Condenado a doce años de prisión por un delito de homicidio el joven interno en un centro sociosanitario de Barx que estranguló a su compañero de habitación en noviembre de 2019 y a la residencia como responsable civil subsidiario por no tomar «las adecuadas medidas especiales de protección, que debían y podían haberse tomado». El centro, a través de su compañía aseguradora, deberá pagar 100.000 euros de indemnización a los familiares del paciente fallecido, como así acordaron las partes en sus informes finales tras llegar a una misma conclusión refrendada por el veredicto de culpabilidad del jurado. 

La inicial alevosía que apreciaban las acusaciones, de ahí que solicitaran una pena mayor por asesinato, se ha rebajado a una agravante de superioridad, reconocida por los miembros del jurado, quienes estiman como probado que el acusado, 21 años más joven que su víctima, «se aprovechó de su diferencia de edad y fortaleza», así como del estado mental del fallecido, de 58 años, a la hora de cometer su crimen.

Así, a las 23.30 horas del 9 de noviembre, tras una discusión o desavenencia con su compañero de habitación –no se ha podido establecer el verdadero origen de la misma porque el acusado dio versiones contradictorias– Rabah Mimoun G. M. se puso encima de Paco S. G. y le cogió del cuello, apretando fuertemente con las manos, hasta que acabó con su vida.

La sentencia declara probado que el acusado tenía ánimo de causarle la muerte o al menos aceptaba la posibilidad de que el residente pudiera morir como consecuencia de sus actos. De hecho, los forenses explicaron que para asfixiarlo tuvo que estar al menos tres minutos apretando su cuello, y que el estrangulamiento manual es precisamente una de las formas de matar en las que se aprecia más clara la intencionalidad homicida.

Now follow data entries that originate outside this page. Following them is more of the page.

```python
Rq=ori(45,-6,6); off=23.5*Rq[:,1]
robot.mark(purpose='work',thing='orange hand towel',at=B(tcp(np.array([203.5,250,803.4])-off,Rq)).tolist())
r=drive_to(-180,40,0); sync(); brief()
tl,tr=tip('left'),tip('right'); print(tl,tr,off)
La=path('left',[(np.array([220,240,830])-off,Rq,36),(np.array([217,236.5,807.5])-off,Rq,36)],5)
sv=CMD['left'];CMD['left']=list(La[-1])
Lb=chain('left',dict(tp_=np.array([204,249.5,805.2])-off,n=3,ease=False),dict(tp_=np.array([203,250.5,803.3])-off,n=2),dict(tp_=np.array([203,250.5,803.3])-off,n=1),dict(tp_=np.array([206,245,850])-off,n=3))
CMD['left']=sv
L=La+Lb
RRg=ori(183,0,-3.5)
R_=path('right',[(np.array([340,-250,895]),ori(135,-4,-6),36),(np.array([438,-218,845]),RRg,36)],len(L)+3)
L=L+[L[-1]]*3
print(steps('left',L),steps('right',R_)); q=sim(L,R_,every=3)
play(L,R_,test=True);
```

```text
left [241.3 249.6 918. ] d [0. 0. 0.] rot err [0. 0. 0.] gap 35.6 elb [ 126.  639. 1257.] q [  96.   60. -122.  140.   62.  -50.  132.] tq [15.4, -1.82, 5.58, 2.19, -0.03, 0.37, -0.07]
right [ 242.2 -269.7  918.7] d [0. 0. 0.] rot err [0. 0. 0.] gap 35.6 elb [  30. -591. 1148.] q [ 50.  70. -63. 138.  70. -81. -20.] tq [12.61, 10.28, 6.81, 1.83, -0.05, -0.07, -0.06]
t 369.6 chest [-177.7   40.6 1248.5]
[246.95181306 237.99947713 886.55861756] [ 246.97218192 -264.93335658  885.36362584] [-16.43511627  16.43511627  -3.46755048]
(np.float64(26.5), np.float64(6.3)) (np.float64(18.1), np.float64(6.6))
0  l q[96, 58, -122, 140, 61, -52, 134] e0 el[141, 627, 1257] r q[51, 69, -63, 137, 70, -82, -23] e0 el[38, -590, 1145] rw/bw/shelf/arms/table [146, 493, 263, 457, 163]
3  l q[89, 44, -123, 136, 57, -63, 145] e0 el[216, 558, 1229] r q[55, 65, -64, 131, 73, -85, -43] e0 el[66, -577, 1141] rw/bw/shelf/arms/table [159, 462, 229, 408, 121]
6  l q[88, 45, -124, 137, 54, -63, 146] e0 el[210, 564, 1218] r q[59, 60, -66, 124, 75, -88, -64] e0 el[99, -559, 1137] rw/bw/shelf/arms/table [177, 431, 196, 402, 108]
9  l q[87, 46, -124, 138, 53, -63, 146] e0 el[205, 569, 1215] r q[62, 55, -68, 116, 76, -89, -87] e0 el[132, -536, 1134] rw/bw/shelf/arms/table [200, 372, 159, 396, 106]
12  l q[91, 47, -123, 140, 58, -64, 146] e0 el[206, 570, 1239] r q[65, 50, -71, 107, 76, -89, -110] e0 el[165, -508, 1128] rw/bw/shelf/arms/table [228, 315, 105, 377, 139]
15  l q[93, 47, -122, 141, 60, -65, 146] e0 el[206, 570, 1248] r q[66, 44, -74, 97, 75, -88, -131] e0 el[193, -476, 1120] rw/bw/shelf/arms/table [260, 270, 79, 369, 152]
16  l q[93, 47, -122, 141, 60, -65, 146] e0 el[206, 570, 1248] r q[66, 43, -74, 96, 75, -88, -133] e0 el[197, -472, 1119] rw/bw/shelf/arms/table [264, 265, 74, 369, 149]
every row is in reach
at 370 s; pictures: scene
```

Eso sí, la sentencia aprecia una circunstancia atenuante analógica de alteración psíquica ya que el joven, de 23 años y nacionalidad francesa, presenta unos rasgos disfuncionales de la personalidad –carácter antisocial, límite e histriónico–, «con una importante impulsividad, que en el momento de los hechos alteraba ligeramente sus facultades volitivas».

Pero sin lugar a dudas la clave del juicio ha estado en demostrar la responsabilidad civil del centro en el que se produjo el crimen. Gracias a las «esclarecedoras preguntas» formuladas por el jurado, según destacó el fiscal en su informe de conclusiones, acusaciones, defensa e incluso el letrado de la aseguradora, presentaron un escrito conjunto en el que se admitía esta responsabilidad por parte de la residencia, rebajando de 150.000 a 100.000 euros la indemnización solicitada.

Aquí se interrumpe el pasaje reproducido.